The shark looked at Snuffy in the same way I looked at the on scene reporters breasts. Both Snuffy and her fun bags are too good to ignore. The shark saw Snuffy and couldn’t resist. The same way I admired the reporter’s fun bags. Being an animal, the shark just took what he wanted. Which was poor little Snuffy.
Me, being a human being – YES I AM – I would have to spring for dinner first. So the shark wins. So who thinks we are the top of the food chain?
Chris R. gets a gold star. Outrageously funny.
Was that a “snuff” film?
I feel like I just watched a mob hit. Suspect the spouse will laugh himself silly…

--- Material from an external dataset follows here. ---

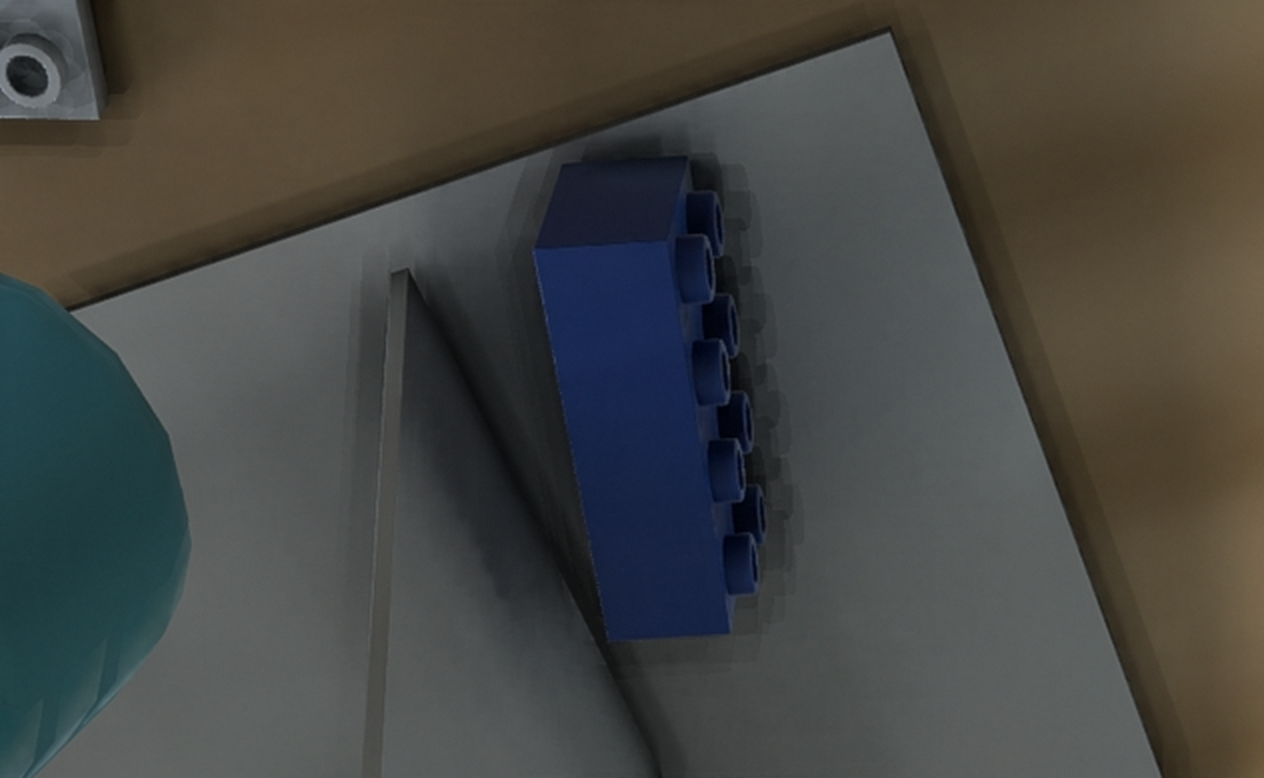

To borrow from Gilbert and Sullivan, yum yum, yum yum. 🙂
Real tasteful, right up there with Aaron Hernandez.
Uh oh. Someone doesn’t have a sense of humor. Rick must be a card carrying PETA member.

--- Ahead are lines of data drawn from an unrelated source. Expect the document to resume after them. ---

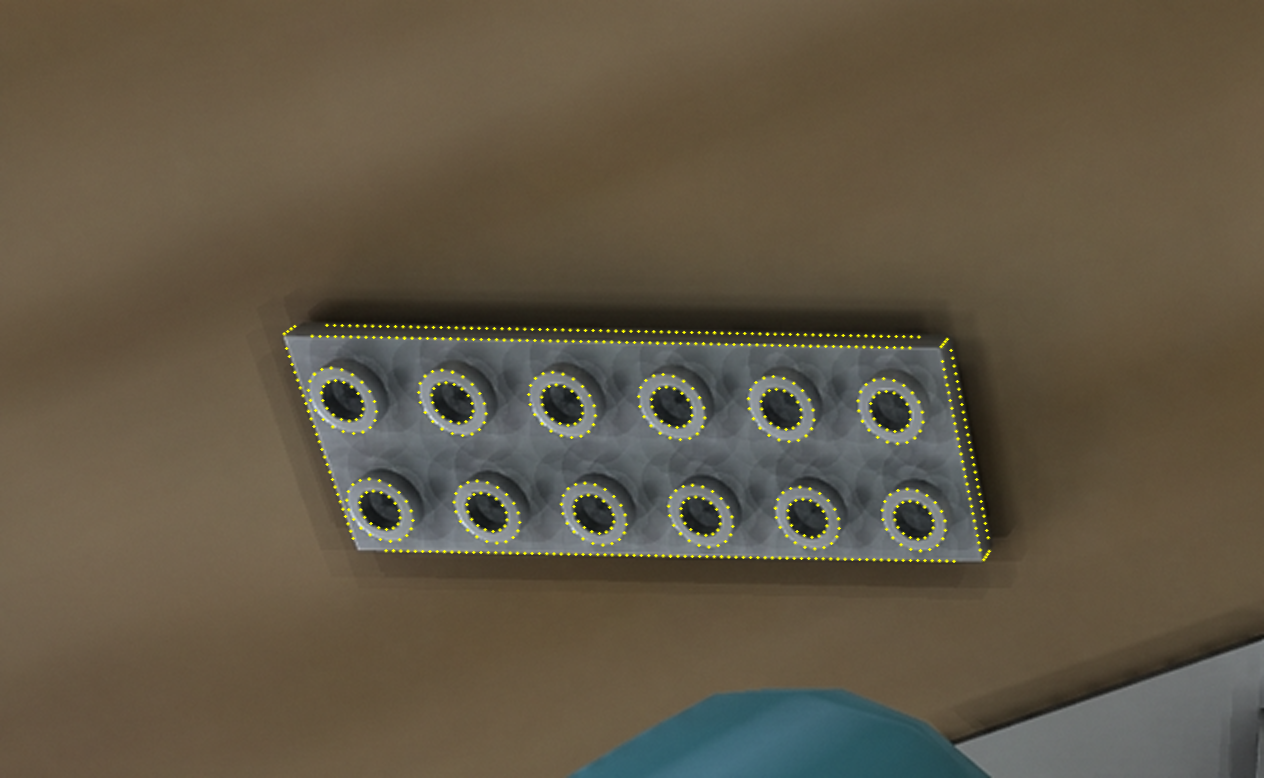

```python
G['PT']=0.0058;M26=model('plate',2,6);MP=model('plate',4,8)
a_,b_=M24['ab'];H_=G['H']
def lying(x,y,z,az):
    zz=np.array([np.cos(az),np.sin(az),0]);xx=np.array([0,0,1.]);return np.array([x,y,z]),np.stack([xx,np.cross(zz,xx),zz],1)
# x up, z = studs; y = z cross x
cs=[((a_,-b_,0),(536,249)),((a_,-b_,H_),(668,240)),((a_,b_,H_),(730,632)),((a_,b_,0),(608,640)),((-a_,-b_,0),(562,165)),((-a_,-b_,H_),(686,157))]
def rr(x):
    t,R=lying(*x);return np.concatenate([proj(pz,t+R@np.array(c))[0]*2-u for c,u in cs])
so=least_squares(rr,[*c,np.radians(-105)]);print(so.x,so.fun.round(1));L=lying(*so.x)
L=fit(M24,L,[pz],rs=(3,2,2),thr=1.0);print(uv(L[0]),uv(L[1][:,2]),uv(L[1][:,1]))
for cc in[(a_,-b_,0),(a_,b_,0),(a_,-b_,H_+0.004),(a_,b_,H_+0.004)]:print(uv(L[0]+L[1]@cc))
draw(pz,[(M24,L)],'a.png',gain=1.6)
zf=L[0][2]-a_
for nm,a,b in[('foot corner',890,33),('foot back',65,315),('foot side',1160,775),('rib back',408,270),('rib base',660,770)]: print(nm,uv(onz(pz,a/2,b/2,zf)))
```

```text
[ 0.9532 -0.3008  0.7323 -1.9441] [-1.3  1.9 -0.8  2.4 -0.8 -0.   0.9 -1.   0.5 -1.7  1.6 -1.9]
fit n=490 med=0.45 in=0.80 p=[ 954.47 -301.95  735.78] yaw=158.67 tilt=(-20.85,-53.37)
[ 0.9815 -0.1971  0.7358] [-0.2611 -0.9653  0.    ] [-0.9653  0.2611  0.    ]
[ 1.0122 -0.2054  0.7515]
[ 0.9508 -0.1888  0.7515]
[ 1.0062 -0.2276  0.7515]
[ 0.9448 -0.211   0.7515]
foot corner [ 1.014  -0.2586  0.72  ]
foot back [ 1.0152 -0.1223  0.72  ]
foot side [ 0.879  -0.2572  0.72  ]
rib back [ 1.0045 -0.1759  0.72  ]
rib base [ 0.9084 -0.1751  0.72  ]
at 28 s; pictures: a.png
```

Didn’t get his seal of approval, that’s for sure.
Dude –
I must admit I cried like a little bitch over Snuffy. But you have to look at it in the bigger scheme of life.
The shark looked at Snuffy in the same way I looked at the on scene reporters breasts. Both Snuffy and her fun bags are too good to ignore. The shark saw Snuffy and couldn’t resist. The same way I admired the reporter’s fun bags. Being an animal, the shark just took what he wanted. Which was poor little Snuffy.

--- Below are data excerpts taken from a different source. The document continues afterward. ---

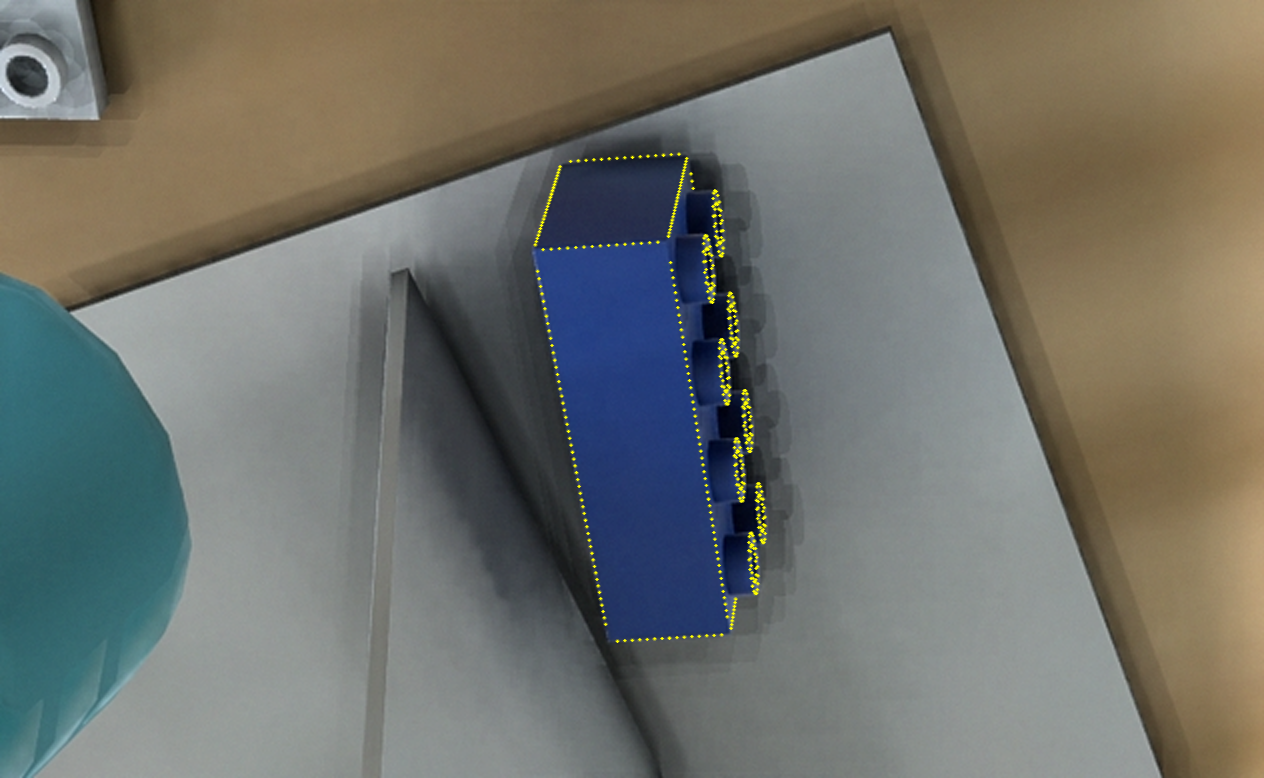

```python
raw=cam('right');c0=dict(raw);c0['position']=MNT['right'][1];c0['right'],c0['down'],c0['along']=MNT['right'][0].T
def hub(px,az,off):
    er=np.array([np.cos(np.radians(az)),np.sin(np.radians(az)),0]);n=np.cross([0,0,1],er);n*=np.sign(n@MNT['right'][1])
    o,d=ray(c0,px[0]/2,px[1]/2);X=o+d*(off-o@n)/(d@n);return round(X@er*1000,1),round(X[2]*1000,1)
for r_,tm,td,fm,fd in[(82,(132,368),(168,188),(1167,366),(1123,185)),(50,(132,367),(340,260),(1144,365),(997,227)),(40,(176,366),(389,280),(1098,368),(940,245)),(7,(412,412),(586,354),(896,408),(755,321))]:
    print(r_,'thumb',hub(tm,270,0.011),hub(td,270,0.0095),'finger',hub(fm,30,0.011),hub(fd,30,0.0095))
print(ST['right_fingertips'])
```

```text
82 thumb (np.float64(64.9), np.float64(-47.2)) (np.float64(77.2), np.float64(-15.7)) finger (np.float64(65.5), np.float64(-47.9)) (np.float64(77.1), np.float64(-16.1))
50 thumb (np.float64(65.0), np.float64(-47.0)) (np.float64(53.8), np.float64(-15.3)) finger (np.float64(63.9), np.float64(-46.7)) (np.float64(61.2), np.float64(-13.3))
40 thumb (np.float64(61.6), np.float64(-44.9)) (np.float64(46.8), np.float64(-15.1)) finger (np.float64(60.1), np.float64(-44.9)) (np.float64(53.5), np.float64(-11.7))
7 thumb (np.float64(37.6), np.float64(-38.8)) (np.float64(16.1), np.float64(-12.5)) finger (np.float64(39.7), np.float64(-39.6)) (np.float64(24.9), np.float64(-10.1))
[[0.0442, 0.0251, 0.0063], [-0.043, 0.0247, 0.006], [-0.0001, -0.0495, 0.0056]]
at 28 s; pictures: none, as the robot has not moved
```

Me, being a human being – YES I AM – I would have to spring for dinner first. So the shark wins. So who thinks we are the top of the food chain?
Your Pal,
Walt
Told by (reasonably) reliable sources that this is a fake, albeit a very good one.
This is really more for Walt than anyone else– but if you liked Snuffy, you’ll love this: http://www.liveleak.com/view?i=95c_1371654375
Such a waste … lucky shark though.
Doesn’t taste like chicken!
GW
Thanks Chris! Guy approved. (The gals in my family rather sided with the poor widdle seal.) “Snuffy.” Dead giveaway!